例えば……「確信犯」とはどういう意味でしょうか? 『岩波国語辞典』を見るとこう書いてあります。「政治的・思想的または宗教的信念に発して、それが(罪になるにせよ)正しい事だと確信して行う犯罪」。でも、現在私たちが普通に使っている「確信犯」の意味は、「悪いとわかっていて、それでもやる」っていうことですね。

「岩波」(『岩波国語辞典』)はそれについてどう書いてあるかというと、「1990年ごろから、悪いとは知りつつ(気軽く)ついしてしまう行為の意に使うのは、全くの誤用」って書いてあります。(会場笑)
「全くの」ときましたね(笑)。きついですよね。単に「誤用」ならまだしもわかるんですが、「全くの」ってどこからきたのか、よくわかんないんです(笑)。

でも、これは1つの情報ではあります。「1990年頃からそういう使い方がされてるんだよ」ということがわかってありがたいんです。ただ、「全くの誤用」と本当に言えるかということです。

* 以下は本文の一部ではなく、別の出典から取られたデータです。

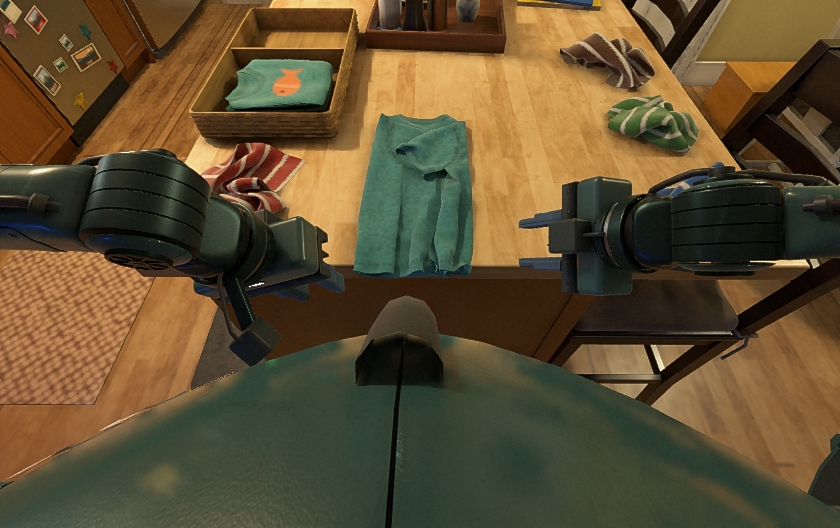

今は相当多くの人が、「悪いと知りつつ、それをやっている」という意味で使ってます。「じゃあ、多くの人が間違った日本語を使っているのかな」「みんな、間違った日本語を使ってダメだね」と考えなきゃいけないのか。私はそうは思わないんです。

辞書は「あなたのこの言葉は間違い」「そんな言葉はない」と、簡単に言葉を断罪するものであってはいけない。断罪するのは簡単ですが、別の面から見れば間違いではない、ということは非常に多いんです。